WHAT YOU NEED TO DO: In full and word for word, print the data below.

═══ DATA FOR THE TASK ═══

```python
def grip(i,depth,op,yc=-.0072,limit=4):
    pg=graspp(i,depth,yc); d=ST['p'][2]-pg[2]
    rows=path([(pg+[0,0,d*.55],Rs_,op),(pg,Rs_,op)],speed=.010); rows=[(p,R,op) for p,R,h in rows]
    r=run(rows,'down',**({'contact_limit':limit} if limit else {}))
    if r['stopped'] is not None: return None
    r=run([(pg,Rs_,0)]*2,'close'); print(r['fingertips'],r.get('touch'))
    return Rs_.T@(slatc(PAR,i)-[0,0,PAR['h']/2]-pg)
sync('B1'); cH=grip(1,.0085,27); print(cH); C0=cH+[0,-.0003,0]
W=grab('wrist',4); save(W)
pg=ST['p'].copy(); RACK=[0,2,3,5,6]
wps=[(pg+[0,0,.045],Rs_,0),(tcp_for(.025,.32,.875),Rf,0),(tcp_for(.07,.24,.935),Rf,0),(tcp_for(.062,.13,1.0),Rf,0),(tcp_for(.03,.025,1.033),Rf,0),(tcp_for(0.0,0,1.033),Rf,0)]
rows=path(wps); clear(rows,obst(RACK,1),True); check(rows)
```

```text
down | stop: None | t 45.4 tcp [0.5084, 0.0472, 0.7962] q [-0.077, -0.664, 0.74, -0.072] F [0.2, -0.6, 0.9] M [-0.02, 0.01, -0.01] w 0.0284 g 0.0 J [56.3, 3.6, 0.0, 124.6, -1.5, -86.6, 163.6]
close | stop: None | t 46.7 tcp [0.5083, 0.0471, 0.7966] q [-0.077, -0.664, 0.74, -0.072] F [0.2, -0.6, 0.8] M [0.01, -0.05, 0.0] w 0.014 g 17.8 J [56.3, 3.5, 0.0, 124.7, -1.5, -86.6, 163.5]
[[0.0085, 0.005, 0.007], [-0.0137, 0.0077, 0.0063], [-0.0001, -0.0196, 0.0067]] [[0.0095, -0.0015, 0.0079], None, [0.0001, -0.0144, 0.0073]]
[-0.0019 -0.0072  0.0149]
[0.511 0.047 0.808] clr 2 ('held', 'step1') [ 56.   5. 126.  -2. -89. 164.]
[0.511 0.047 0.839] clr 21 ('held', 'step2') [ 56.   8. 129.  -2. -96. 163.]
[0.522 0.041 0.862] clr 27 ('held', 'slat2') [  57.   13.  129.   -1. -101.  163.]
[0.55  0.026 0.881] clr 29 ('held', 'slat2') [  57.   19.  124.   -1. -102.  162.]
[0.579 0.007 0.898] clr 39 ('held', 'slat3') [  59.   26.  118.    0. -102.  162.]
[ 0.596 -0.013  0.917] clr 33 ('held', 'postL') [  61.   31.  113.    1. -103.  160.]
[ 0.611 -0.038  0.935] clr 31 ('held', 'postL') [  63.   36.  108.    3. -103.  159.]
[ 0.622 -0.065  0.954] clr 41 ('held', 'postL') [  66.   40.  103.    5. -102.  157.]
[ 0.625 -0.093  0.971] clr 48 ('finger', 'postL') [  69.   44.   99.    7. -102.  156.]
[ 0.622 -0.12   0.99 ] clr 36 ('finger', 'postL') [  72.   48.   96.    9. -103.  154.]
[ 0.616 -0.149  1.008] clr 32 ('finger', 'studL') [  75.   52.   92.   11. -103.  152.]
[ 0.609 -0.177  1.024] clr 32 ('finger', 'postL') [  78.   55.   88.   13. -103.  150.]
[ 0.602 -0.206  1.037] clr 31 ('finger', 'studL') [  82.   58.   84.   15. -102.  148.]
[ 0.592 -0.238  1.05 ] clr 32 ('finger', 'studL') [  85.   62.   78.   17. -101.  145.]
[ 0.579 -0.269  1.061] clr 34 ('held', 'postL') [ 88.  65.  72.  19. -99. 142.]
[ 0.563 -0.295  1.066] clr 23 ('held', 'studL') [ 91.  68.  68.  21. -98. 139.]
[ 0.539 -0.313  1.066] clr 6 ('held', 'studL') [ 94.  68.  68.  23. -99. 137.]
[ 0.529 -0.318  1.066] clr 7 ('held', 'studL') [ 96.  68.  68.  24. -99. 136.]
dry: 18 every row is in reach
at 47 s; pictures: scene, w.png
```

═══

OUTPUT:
```python
def grip(i,depth,op,yc=-.0072,limit=4):
    pg=graspp(i,depth,yc); d=ST['p'][2]-pg[2]
    rows=path([(pg+[0,0,d*.55],Rs_,op),(pg,Rs_,op)],speed=.010); rows=[(p,R,op) for p,R,h in rows]
    r=run(rows,'down',**({'contact_limit':limit} if limit else {}))
    if r['stopped'] is not None: return None
    r=run([(pg,Rs_,0)]*2,'close'); print(r['fingertips'],r.get('touch'))
    return Rs_.T@(slatc(PAR,i)-[0,0,PAR['h']/2]-pg)
sync('B1'); cH=grip(1,.0085,27); print(cH); C0=cH+[0,-.0003,0]
W=grab('wrist',4); save(W)
pg=ST['p'].copy(); RACK=[0,2,3,5,6]
wps=[(pg+[0,0,.045],Rs_,0),(tcp_for(.025,.32,.875),Rf,0),(tcp_for(.07,.24,.935),Rf,0),(tcp_for(.062,.13,1.0),Rf,0),(tcp_for(.03,.025,1.033),Rf,0),(tcp_for(0.0,0,1.033),Rf,0)]
rows=path(wps); clear(rows,obst(RACK,1),True); check(rows)
```

```text
down | stop: None | t 45.4 tcp [0.5084, 0.0472, 0.7962] q [-0.077, -0.664, 0.74, -0.072] F [0.2, -0.6, 0.9] M [-0.02, 0.01, -0.01] w 0.0284 g 0.0 J [56.3, 3.6, 0.0, 124.6, -1.5, -86.6, 163.6]
close | stop: None | t 46.7 tcp [0.5083, 0.0471, 0.7966] q [-0.077, -0.664, 0.74, -0.072] F [0.2, -0.6, 0.8] M [0.01, -0.05, 0.0] w 0.014 g 17.8 J [56.3, 3.5, 0.0, 124.7, -1.5, -86.6, 163.5]
[[0.0085, 0.005, 0.007], [-0.0137, 0.0077, 0.0063], [-0.0001, -0.0196, 0.0067]] [[0.0095, -0.0015, 0.0079], None, [0.0001, -0.0144, 0.0073]]
[-0.0019 -0.0072  0.0149]
[0.511 0.047 0.808] clr 2 ('held', 'step1') [ 56.   5. 126.  -2. -89. 164.]
[0.511 0.047 0.839] clr 21 ('held', 'step2') [ 56.   8. 129.  -2. -96. 163.]
[0.522 0.041 0.862] clr 27 ('held', 'slat2') [  57.   13.  129.   -1. -101.  163.]
[0.55  0.026 0.881] clr 29 ('held', 'slat2') [  57.   19.  124.   -1. -102.  162.]
[0.579 0.007 0.898] clr 39 ('held', 'slat3') [  59.   26.  118.    0. -102.  162.]
[ 0.596 -0.013  0.917] clr 33 ('held', 'postL') [  61.   31.  113.    1. -103.  160.]
[ 0.611 -0.038  0.935] clr 31 ('held', 'postL') [  63.   36.  108.    3. -103.  159.]
[ 0.622 -0.065  0.954] clr 41 ('held', 'postL') [  66.   40.  103.    5. -102.  157.]
[ 0.625 -0.093  0.971] clr 48 ('finger', 'postL') [  69.   44.   99.    7. -102.  156.]
[ 0.622 -0.12   0.99 ] clr 36 ('finger', 'postL') [  72.   48.   96.    9. -103.  154.]
[ 0.616 -0.149  1.008] clr 32 ('finger', 'studL') [  75.   52.   92.   11. -103.  152.]
[ 0.609 -0.177  1.024] clr 32 ('finger', 'postL') [  78.   55.   88.   13. -103.  150.]
[ 0.602 -0.206  1.037] clr 31 ('finger', 'studL') [  82.   58.   84.   15. -102.  148.]
[ 0.592 -0.238  1.05 ] clr 32 ('finger', 'studL') [  85.   62.   78.   17. -101.  145.]
[ 0.579 -0.269  1.061] clr 34 ('held', 'postL') [ 88.  65.  72.  19. -99. 142.]
[ 0.563 -0.295  1.066] clr 23 ('held', 'studL') [ 91.  68.  68.  21. -98. 139.]
[ 0.539 -0.313  1.066] clr 6 ('held', 'studL') [ 94.  68.  68.  23. -99. 137.]
[ 0.529 -0.318  1.066] clr 7 ('held', 'studL') [ 96.  68.  68.  24. -99. 136.]
dry: 18 every row is in reach
at 47 s; pictures: scene, w.png
```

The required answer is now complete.